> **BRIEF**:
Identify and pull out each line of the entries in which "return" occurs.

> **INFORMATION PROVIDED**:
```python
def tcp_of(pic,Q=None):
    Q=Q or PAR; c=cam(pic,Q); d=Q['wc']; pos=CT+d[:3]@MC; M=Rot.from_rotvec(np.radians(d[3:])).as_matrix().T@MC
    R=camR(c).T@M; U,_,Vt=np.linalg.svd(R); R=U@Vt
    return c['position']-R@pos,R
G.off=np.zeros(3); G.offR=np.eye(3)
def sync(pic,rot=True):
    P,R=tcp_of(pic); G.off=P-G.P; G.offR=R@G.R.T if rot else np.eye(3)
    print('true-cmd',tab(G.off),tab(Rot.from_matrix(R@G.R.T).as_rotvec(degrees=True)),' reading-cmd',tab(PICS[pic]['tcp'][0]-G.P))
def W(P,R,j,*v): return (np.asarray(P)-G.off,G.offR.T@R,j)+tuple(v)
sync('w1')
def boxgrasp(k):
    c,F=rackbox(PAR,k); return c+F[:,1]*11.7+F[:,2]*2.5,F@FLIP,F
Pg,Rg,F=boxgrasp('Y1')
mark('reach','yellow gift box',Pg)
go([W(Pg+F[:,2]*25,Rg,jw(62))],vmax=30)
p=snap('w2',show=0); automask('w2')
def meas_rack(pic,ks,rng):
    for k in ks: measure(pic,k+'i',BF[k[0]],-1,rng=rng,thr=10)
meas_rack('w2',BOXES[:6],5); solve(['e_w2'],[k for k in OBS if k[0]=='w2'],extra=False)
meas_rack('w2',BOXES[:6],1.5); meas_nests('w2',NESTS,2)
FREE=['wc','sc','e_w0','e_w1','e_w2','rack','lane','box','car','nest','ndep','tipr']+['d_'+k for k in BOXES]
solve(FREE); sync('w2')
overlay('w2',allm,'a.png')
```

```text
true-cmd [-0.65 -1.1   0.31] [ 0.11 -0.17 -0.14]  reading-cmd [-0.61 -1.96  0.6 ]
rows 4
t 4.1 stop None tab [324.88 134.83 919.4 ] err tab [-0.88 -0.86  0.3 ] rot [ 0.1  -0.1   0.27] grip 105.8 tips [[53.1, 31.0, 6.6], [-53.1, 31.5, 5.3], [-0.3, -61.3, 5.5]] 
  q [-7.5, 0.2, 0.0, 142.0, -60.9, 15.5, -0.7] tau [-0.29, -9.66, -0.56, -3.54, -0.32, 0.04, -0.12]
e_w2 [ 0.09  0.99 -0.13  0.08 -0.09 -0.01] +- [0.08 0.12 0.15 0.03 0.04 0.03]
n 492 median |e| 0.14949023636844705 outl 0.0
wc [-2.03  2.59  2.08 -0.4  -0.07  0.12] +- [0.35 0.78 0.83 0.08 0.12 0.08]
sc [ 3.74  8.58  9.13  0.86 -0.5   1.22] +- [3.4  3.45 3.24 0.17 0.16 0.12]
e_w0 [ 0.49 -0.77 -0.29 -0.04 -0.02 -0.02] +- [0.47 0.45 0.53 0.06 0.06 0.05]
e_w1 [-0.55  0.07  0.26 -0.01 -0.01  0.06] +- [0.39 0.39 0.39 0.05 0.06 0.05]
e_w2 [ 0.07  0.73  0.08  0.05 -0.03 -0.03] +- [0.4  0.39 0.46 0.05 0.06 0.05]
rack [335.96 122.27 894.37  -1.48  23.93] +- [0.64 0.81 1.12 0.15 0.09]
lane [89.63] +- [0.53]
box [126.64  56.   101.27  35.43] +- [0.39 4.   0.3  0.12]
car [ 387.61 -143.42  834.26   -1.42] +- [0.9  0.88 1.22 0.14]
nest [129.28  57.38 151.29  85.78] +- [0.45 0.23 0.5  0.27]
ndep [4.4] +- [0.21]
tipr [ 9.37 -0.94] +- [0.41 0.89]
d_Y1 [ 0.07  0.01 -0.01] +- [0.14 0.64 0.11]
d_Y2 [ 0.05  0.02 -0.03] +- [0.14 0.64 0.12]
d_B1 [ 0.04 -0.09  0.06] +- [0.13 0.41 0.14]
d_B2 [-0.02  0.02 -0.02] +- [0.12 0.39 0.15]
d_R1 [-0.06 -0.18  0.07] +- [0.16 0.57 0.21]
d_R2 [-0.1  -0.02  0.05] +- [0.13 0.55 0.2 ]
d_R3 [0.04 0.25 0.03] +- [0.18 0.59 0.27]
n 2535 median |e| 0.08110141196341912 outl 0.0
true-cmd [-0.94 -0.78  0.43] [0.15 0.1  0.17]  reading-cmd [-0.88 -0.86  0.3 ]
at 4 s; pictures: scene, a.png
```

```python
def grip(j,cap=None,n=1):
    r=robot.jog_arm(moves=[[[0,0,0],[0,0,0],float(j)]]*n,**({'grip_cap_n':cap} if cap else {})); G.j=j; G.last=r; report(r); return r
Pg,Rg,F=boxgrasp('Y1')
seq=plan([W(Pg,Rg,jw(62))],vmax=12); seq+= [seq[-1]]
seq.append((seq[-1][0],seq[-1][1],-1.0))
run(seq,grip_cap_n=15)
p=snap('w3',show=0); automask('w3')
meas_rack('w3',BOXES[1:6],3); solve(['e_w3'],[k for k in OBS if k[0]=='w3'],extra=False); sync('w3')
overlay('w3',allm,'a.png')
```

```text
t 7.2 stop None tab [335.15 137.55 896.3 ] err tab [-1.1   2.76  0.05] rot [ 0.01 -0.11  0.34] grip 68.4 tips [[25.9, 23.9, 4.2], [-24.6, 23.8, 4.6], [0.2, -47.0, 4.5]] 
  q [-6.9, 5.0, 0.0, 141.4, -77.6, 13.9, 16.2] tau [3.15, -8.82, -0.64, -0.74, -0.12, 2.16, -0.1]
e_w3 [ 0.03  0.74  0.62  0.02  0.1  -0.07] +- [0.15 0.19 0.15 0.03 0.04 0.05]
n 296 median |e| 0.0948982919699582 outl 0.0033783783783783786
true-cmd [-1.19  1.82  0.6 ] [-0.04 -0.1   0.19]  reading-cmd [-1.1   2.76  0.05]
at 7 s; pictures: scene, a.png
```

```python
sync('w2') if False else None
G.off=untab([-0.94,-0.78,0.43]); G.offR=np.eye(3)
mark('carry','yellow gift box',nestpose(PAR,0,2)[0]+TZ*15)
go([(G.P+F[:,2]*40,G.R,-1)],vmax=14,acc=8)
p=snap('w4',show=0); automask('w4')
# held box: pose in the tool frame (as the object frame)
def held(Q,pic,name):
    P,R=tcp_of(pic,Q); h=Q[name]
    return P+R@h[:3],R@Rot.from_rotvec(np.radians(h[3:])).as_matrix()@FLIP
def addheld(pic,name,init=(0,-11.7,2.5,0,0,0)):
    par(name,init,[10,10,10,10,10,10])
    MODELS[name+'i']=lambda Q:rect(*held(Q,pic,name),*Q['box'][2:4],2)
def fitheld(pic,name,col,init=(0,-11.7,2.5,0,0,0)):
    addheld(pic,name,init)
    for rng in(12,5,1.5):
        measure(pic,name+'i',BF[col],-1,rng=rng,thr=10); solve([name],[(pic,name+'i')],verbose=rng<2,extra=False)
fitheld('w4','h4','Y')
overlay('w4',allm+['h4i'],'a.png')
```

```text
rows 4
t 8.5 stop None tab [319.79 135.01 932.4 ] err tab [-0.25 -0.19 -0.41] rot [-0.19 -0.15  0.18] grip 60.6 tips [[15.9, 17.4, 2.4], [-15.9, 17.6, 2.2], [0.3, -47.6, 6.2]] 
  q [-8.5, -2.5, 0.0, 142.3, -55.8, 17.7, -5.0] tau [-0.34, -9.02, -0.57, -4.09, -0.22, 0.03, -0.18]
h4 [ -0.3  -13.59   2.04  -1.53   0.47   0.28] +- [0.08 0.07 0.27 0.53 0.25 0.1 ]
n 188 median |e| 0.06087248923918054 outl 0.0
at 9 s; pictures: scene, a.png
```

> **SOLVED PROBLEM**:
    return c['position']-R@pos,R
def W(P,R,j,*v): return (np.asarray(P)-G.off,G.offR.T@R,j)+tuple(v)
    c,F=rackbox(PAR,k); return c+F[:,1]*11.7+F[:,2]*2.5,F@FLIP,F
    r=robot.jog_arm(moves=[[[0,0,0],[0,0,0],float(j)]]*n,**({'grip_cap_n':cap} if cap else {})); G.j=j; G.last=r; report(r); return r
    return P+R@h[:3],R@Rot.from_rotvec(np.radians(h[3:])).as_matrix()@FLIP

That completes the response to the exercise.